It's time for abundance Democrats to embrace cultural moderation
The left argues that economic populism lets you ignore voters' cultural concerns. Abundance Democrats know that is wrong, and they should say it.
The project of Democratic Party renewal has essentially two distinct aspects — reforming and improving governance in the blue states and expanding the electoral appeal of the party so that it can better compete to win in swing states and stand a punter’s chance of winning statewide races in the red states.
Part of the appeal of “abundance” as a factional project is that it holds out the possibility of addressing both concerns. Had Kamala Harris won last November, committed adherents of abundance would still be active and focused on the blue-state reform project, but they wouldn’t have the opening they see now to transform the party nationwide. Her defeat has injected new energy into the abundance camp’s bid to become a full-blown Democratic faction, with many organizers and political entrepreneurs casting abundance as the big idea that can help the party return from the wilderness.
On the level of ideas, both Marc Dunkelman in Why Nothing Works and Ezra Klein and Derek Thompson in Abundance suggest that frustration with hyper-proceduralism and a sense that the system doesn’t work help bolster the appeal of Donald Trump’s strongman persona.
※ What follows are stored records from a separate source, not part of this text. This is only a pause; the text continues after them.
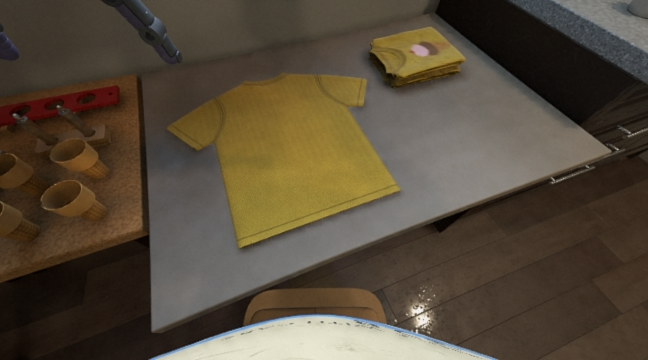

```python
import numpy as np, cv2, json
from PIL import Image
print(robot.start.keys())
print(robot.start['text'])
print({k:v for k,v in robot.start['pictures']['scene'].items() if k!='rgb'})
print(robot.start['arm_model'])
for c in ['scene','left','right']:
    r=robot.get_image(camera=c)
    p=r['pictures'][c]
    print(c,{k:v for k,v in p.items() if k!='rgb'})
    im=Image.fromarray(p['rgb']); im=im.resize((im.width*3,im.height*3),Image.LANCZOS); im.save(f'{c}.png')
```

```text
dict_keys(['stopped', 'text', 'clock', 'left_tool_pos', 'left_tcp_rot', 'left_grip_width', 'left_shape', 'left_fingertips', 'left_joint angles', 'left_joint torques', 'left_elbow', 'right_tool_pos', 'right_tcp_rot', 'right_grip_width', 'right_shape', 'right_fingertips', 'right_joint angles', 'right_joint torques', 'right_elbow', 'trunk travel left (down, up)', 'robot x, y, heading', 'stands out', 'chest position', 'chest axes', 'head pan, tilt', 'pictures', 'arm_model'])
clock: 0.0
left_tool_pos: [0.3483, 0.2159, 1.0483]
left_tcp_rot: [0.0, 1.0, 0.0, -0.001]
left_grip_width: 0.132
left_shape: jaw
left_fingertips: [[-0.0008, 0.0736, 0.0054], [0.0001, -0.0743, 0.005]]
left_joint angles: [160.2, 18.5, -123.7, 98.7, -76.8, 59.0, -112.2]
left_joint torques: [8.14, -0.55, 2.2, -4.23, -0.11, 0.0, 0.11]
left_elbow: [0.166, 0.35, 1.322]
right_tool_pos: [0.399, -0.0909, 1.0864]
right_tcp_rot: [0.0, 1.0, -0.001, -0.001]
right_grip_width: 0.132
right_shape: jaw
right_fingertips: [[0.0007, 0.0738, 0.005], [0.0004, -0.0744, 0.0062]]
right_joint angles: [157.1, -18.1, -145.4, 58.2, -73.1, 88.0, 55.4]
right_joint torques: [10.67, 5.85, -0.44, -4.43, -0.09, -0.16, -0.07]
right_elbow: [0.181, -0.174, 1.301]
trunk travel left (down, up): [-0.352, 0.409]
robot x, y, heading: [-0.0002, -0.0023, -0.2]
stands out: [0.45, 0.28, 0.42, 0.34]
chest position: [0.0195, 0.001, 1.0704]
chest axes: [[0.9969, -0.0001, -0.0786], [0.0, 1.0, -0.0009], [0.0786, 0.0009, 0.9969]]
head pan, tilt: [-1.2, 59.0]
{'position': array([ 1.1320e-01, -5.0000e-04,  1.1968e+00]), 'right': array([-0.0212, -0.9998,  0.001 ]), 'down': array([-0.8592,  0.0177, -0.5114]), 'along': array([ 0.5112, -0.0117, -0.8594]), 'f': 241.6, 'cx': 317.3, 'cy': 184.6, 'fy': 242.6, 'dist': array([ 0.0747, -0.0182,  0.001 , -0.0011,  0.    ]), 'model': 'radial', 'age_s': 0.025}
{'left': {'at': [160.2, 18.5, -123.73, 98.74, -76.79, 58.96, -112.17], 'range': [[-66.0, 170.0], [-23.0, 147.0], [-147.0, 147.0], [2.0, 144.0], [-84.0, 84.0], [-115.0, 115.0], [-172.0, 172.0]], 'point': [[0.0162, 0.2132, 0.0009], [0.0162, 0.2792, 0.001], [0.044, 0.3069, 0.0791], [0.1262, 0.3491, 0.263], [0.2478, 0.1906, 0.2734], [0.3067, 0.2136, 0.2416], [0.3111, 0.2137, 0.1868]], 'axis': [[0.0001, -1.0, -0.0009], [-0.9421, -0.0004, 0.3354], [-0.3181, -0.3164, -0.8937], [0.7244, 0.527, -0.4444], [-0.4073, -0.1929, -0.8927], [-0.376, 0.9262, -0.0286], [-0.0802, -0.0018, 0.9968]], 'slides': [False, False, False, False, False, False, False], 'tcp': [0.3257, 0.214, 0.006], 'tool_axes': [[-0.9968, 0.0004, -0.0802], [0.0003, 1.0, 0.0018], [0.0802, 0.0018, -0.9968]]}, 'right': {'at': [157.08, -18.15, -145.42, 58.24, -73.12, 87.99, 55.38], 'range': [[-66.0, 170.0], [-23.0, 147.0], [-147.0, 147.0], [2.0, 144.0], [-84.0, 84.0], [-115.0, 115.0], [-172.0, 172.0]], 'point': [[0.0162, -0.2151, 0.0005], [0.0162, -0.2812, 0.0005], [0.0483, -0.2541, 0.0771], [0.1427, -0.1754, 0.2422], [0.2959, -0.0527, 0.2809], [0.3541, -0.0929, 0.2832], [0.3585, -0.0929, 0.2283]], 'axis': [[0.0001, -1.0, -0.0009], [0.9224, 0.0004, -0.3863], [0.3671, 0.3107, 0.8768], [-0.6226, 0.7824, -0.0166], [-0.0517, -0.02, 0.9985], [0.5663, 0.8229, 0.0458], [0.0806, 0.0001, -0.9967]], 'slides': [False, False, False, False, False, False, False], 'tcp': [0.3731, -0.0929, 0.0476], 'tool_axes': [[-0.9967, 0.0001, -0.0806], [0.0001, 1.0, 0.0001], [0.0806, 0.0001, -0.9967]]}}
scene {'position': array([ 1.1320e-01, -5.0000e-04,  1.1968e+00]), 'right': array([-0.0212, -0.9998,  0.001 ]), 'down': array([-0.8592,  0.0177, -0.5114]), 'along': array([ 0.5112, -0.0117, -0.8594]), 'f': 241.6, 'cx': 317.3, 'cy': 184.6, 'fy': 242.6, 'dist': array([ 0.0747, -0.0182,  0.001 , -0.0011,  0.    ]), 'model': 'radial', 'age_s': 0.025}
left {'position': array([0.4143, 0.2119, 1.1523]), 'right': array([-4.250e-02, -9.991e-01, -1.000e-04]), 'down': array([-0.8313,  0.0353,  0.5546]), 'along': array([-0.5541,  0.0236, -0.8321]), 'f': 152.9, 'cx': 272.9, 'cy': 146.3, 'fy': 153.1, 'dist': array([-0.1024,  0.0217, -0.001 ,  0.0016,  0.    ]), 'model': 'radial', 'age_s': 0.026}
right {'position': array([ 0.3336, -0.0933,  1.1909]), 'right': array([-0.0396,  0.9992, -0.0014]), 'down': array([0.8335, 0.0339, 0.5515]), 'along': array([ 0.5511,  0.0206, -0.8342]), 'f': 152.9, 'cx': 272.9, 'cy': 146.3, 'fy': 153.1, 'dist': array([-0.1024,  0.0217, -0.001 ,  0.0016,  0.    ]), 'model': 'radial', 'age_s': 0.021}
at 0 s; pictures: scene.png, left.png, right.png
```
That seems persuasive when you consider how J.D. Vance’s repeated claims that immigration restriction is the key to housing affordability sketch out a potent MAGA politics of zero-sum scarcity. The better answer, of course, is to increase the elasticity of housing supply.
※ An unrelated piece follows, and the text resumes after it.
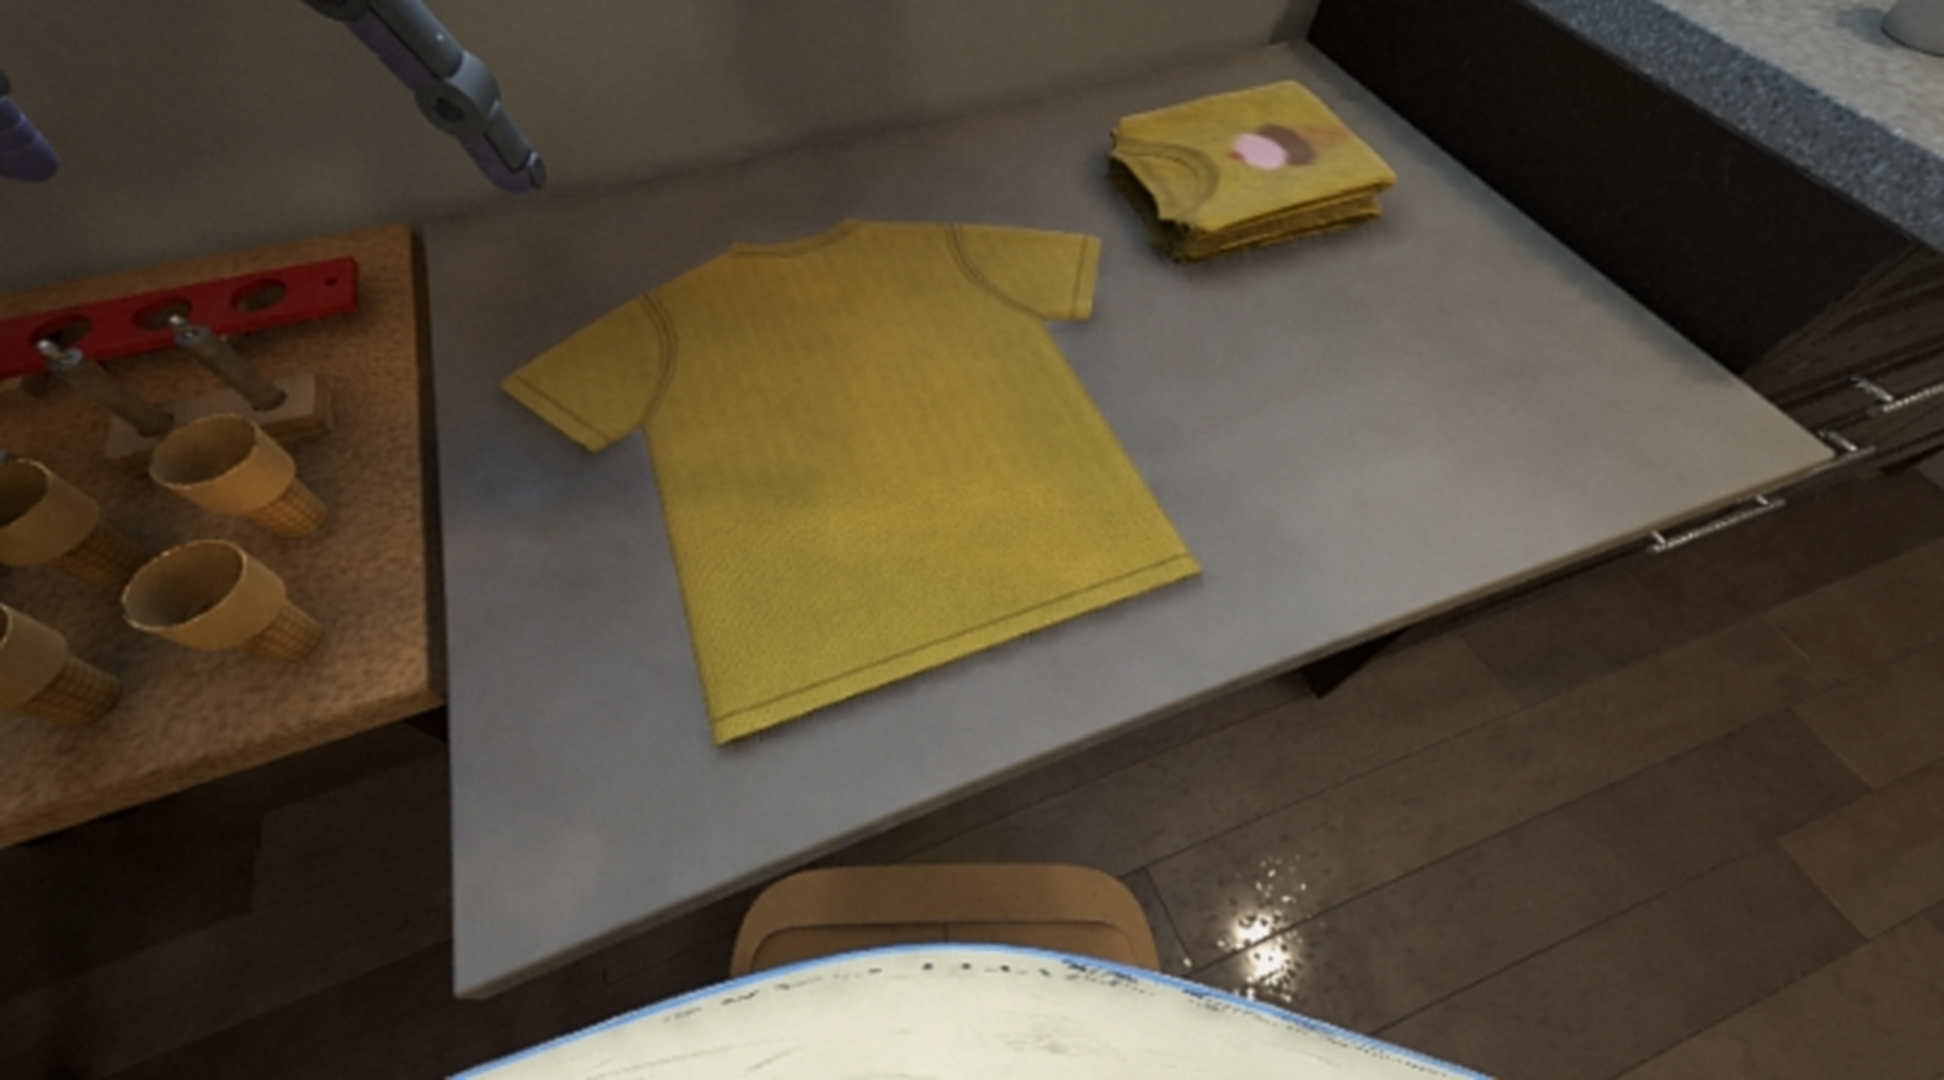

And yet this pitch for abundance also provides a weapon to its factional enemies.
Does anyone really think that Iowa and Ohio voted for Obama twice and then flipped to Trump three times in a row because voters were frustrated with NEPA review?
When it comes to blue state reform, abundance’s critics don’t have a leg to stand on. No serious person can defend a status quo in which America’s most prosperous states suffer from domestic outmigration or hold up the California High-Speed Rail project as an impressive example of activist government at work. Which is why critics have instead assailed abundance as a national electoral platform, offering bland “to be sure” remarks about zoning in their critical reviews while commissioning push polls with loaded question-wording to scare off politicians and donors who care passionately about beating Donald Trump.
Here the critics aren’t always playing fair, but they at least are making sense.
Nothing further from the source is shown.